Fatma grunted with exertion as they pushed the doors closed again, shutting out the storm. She shook herself, stripping the hijab from her face and letting sand spill across the floor. Beside her Hadia unwrapped her mouth and nose, pulling in breaths. The normally well-lit foyer was dark. Partly it was the sandstorm. But there didn’t seem to be a light on anywhere.
“The power’s out,” Hadia noted.
Fatma peered into the black. Where was that stationed guard? “The building has backups. Its brain should send out repair eunuchs to fix whatever’s wrong.”
At her words a loud rumbling came, like metal creaking and grinding against itself. There was an almost mournful cadence to it, and the building shuddered with its passing.
“What was that?” Hadia asked.
“The building’s brain.” Fatma craned her neck, trying to glimpse the iron gears and orbs beneath the glass dome. “Something’s wrong. Listen. Doesn’t sound like it’s even spinning.”
“Maybe sand somehow got into the gears?”
“Maybe. Can’t make out anything. Wish I had a pair of spectral goggles right now.”
“I have mine,” Hadia said, fumbling in her pockets. “I know most agents only take them out on crime scenes and the like, but guidelines say keep them on you so … I do.”
God’s blessings for the eagerness of rookies, Fatma thought.
“I’ve got them on,” Hadia said. “And
I’m looking up … but…”
“What?”
“I don’t know what I’m seeing. There’s movement up there, but it doesn’t look right.”
“Let me try.” Fatma took the goggles, fitting them on. The dark turned into a luminescent jade—bright as day but filtered through the spectral world. Everything was vivid here. Even the storm outside was a set of intricate patterns that broke apart and re-formed again. Gazing up at the domed ceiling, she adjusted the rounded green lens and focused.

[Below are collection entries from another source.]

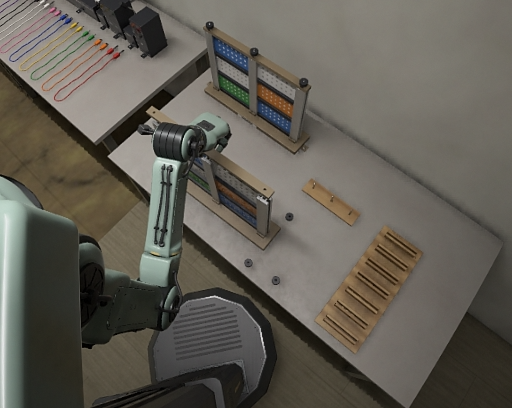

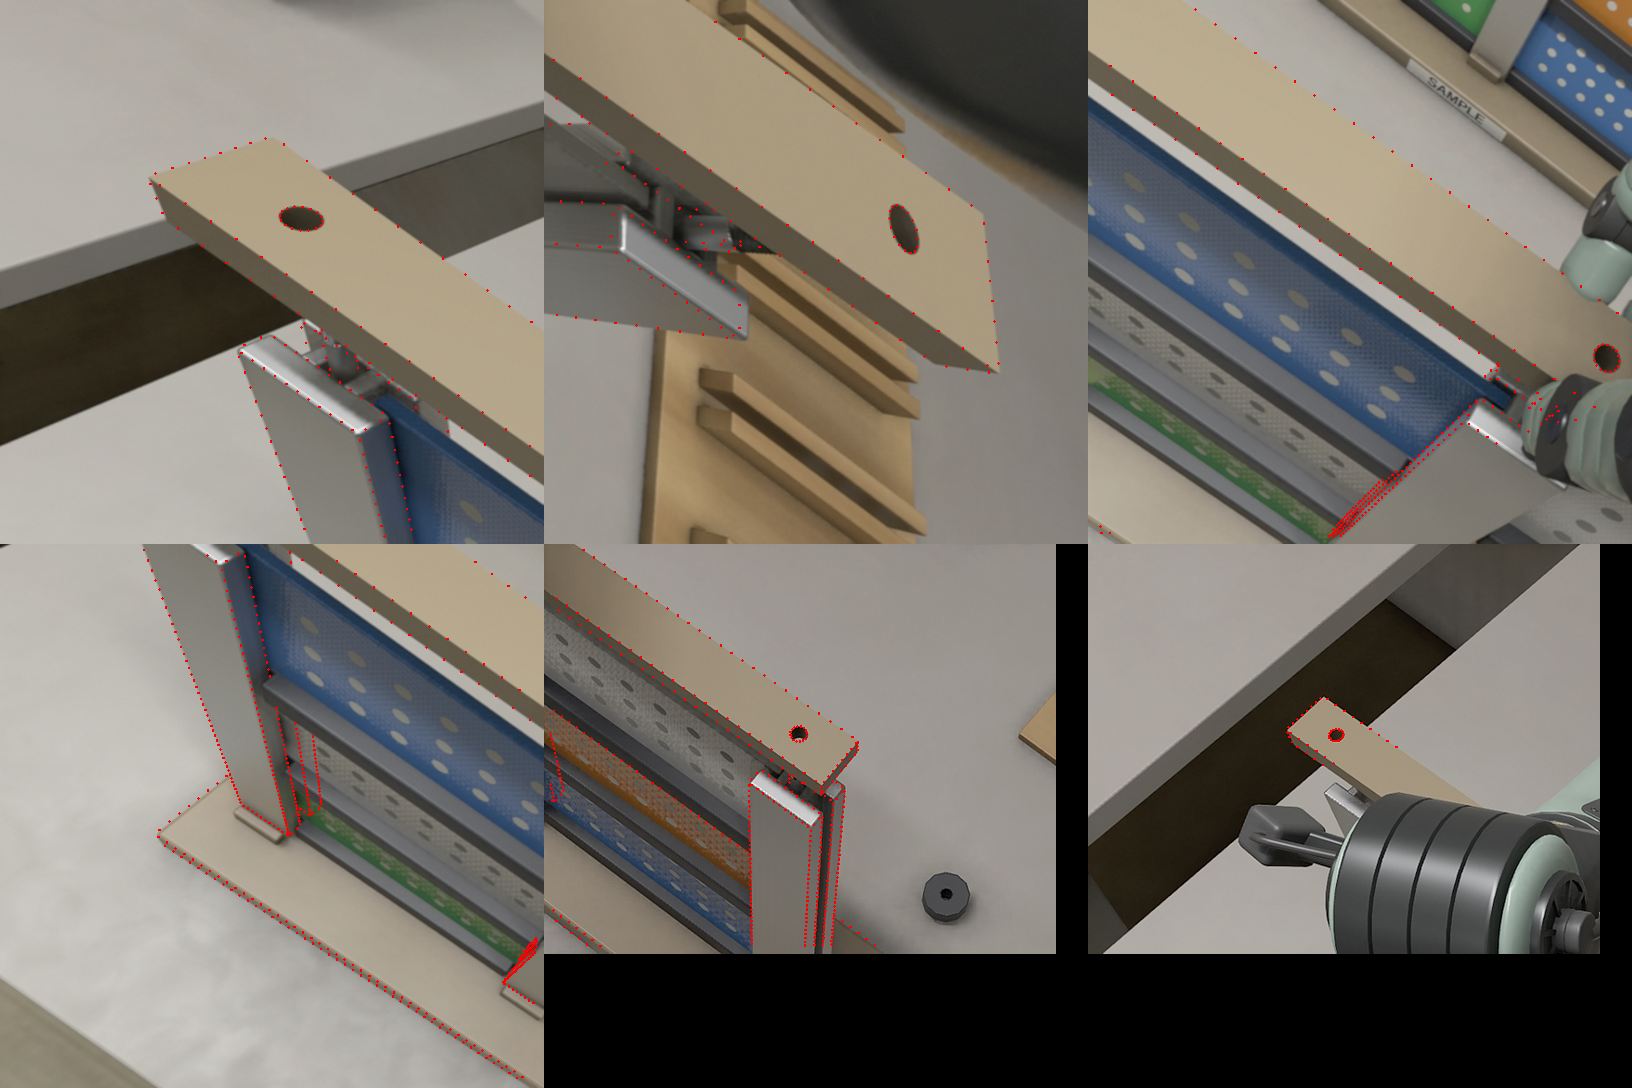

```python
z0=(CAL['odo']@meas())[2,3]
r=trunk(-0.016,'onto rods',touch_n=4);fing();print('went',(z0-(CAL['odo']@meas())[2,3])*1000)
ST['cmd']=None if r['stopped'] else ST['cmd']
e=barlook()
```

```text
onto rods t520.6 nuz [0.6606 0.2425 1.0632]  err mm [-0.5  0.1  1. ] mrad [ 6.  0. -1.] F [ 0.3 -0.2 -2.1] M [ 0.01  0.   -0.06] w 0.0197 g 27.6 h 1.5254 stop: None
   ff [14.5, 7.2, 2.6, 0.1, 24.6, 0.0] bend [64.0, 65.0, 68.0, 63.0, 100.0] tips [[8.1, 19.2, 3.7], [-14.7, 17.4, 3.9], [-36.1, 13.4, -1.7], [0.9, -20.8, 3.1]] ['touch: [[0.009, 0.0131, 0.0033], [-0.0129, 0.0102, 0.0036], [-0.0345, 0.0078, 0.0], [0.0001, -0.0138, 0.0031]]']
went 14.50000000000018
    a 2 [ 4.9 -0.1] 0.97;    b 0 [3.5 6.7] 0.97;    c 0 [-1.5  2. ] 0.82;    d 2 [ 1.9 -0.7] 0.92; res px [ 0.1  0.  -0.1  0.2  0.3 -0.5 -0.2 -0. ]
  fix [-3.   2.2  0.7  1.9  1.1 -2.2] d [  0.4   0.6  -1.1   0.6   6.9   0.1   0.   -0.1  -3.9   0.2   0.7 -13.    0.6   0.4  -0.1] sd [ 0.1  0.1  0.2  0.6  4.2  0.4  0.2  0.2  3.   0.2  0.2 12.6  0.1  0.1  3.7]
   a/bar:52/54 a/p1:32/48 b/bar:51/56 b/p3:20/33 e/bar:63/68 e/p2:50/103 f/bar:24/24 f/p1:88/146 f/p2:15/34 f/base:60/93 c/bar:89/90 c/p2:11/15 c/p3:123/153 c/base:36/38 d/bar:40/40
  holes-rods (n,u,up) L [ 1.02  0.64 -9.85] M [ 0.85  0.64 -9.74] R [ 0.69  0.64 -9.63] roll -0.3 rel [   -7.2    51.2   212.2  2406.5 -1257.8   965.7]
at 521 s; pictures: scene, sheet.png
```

Viewing the building’s mechanized brain through spectral glass was usually breathtaking—a cascade of light that made each rack and pinion glow, the many orbs awash in brilliance. But none of that was visible now. Instead, a dark accumulation obscured everything. She adjusted the lenses again. Now she could see bits of light, but buried beneath clumps of shadow. Shadows that moved and writhed. What in the many worlds? One of the shadows lifted up as if stretching, before falling back into the larger mass. In that brief moment Fatma glimpsed its shape—humanlike, long limbed with an elongated torso. The sight turned her insides to ice. Reaching for Hadia, she gripped the woman’s arm and pulled them flat against a wall, then whispered one word filled with urgency.
“Ghuls!”
Hadia’s face showed all the shock and revulsion expected at hearing that word.
“Ghuls? You’re certain?”
Fatma nodded grimly. She’d know those twisted bodies and limbs anywhere.
Hadia cast her gaze upward and shrank—as if expecting the creatures to fall down on them any moment. “There is no God but God,” she whispered. “What are ghuls doing in the Ministry?”
“Stop asking me questions I can’t answer!” Fatma snapped, frustration getting the better of her. “But they’re all over the machinery up there. No wonder the building seems out of power.” Another grinding rumble came, likely the gears struggling to move beneath that mass of undead. They sat on the mechanical brain like a disease, infecting it, draining its magic.
“First a storm,” Hadia said. “Now ghuls. Odd coincidence, don’t you think? This feels purposeful.”